Horizonte Letrado.

Vejo. vez em quando, ao longe, uma planície bela e muito sutil, daquelas que não se pode querer esgotar a imagem com uma simples passada de olhos. Detenho-me nela, presto atenção às nuances que a compõe e fico a contemplá-la; demoro-me, enamoro-me.

O tempo passa, mas não pra mim. Cada segundo é um acréscimo, não uma perda. Sua imagem imprime em mim coisas que ao serem expressas podem não ser de todo fidedignas. Dar conta dessa expriência por meio de narrativas e discursos pomposos é algo impensável. Mas guardá-la apenas para mim e deixá-la escondida de todos é, no mínimo, uma grosseria. Por isso necessito equilibrar-me por entre as duas perspectivas, deixá-la (a imagem) exposta e lançar mão de letras que se colem a ela, que lhe sejam inerentemente significativas.

O horizonte de que falava empresta suas letras para que o texto lhe confira uma maior popularidade, para que muitos sintam aquilo que poucos experienciaram.

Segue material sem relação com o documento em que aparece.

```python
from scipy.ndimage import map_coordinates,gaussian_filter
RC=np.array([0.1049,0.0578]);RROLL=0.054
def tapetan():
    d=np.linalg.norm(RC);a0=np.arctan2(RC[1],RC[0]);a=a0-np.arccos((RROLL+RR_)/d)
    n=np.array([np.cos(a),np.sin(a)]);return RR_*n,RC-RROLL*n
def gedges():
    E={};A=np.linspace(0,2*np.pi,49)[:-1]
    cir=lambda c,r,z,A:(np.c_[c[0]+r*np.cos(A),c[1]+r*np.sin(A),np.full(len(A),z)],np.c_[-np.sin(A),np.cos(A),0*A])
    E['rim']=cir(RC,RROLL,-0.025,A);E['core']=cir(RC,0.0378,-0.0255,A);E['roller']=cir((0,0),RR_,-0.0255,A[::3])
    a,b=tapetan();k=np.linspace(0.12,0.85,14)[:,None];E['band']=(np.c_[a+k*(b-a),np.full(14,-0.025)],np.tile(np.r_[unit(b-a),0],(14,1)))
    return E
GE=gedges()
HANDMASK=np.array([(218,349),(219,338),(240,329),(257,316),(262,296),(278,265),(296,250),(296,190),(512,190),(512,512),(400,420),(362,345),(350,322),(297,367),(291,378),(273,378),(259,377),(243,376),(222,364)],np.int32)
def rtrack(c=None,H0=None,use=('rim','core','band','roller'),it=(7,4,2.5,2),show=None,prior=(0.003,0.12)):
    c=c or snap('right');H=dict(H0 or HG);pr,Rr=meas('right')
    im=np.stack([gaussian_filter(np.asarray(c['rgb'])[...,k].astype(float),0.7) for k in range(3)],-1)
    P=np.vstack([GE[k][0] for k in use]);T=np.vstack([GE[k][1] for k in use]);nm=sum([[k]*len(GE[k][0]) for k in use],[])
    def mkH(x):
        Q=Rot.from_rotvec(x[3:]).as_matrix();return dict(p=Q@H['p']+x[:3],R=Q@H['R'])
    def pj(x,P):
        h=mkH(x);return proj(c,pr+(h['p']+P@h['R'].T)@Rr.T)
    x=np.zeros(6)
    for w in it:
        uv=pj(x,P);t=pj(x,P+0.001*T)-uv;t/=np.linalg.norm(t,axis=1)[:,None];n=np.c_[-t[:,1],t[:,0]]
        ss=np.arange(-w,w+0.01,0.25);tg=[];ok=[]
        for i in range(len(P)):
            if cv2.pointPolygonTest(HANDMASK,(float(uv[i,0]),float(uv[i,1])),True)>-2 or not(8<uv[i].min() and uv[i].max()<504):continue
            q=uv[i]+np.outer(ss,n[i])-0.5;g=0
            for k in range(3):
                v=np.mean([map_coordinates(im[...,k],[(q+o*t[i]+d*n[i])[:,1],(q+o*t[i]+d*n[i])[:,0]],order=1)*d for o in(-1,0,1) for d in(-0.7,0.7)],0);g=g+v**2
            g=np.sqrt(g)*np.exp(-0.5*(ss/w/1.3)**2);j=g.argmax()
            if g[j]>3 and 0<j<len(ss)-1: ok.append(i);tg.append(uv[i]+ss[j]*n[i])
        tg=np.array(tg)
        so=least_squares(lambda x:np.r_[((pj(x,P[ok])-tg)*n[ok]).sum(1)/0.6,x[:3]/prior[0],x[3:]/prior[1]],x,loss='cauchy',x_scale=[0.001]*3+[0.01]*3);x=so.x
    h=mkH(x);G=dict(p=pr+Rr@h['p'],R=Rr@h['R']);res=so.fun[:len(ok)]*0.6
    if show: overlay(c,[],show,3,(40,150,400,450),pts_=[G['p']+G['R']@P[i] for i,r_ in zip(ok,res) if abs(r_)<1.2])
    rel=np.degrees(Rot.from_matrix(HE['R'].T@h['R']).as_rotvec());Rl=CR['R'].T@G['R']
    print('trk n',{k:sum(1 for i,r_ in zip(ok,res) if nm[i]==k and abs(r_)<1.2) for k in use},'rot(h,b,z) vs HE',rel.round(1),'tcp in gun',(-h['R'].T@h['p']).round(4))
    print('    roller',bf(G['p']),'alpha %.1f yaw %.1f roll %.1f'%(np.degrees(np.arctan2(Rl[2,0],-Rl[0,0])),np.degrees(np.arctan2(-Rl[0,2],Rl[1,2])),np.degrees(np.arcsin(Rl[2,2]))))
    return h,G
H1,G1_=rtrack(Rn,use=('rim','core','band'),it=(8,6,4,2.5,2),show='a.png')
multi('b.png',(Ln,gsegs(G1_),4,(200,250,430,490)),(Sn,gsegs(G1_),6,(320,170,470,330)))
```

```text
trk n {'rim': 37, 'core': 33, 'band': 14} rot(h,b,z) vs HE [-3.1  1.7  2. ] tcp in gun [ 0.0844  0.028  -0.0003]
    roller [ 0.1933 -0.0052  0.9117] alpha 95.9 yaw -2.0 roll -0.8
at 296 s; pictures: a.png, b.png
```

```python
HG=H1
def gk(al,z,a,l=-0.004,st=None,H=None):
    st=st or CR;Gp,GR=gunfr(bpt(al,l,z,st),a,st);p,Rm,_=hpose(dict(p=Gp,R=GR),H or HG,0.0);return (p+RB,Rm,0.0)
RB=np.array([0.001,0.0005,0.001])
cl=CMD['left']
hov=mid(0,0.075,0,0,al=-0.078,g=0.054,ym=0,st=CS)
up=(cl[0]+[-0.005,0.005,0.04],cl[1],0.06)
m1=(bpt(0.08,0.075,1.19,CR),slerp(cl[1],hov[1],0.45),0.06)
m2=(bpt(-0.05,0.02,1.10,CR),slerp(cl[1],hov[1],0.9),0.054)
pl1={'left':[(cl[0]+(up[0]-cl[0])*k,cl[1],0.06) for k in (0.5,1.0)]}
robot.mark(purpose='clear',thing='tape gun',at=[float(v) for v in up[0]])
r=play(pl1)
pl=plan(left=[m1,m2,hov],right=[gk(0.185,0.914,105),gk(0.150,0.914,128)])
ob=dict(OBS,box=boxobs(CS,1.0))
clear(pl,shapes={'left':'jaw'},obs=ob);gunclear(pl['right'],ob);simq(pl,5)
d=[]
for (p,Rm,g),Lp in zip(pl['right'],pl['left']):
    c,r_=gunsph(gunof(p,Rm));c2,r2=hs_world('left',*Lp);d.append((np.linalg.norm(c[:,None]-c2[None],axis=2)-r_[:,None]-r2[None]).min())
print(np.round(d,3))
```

O verde campestre, os pés campôneos, as mãos de trabalhadores, a força da terra e o toque do sol, todos estes elementos dão, em síntese, algo como que uma face, um semblante de bem-estar, calmaria e renovação. Aos ventos que trazem as boas novas, lancemos sorrisos, não como uma prova de gratidão, mas sim, ates, como uma prova de que lhe ouvimos, de que lhe entendemos.

Passam-se horas e dores e eu continuo a contemplar. Agarro-me às imagens por mim montadas e que precisam de uma união artificial, um tanto arbitrária. Começo escolhendo os termos, encaixando as vírgulas e conjugando os prazeres.

O que obtenho é uma descrição que se pretende muito pouca, já que não se compara coisas de naturezas diferentes. Aliás, usar "natureza" aqui é algo um tanto irônico, pois o natural é o próprio horizonte das experiências ao qual as letras se agarram; elas têm uma origem diferente, surgem por outras razões que talvez possamos conhecer. Penso que no que elas se igualam é em sua finalidade; tanto a natureza, quanto as letras nos presenteiam com sua beleza e graciosidade. Basta saber reconhecer isso nelas.

Agora, depois de já ter lançado inúmeros símbolos que pretendem cristalizar essa experiência, começo a olhar para o alto. A sensação que se apresenta é boa e assustadora, parece que perco meu corpo, meus pensamentos e símbolos neles presentes se fundem com a inicial imagem e formam um todo orgânico e articulado; tenho diante de mim uma mescla de símbolo e natural, símbolo in natura. Aprendo, com isso, que símbolos só são verdadeiros na medida em que são mesclados com o naturalmente belo e esplêndido. Não me serviria de nada criar símbolos e colocá-los lado a lado, de modo que formassem sentenças agradáveis mas inverossímeis. Há que se ter uma imagem que lhe corresponda, uma experiência vívida vivida vívidamente; enfim, há que se ter um horizonte.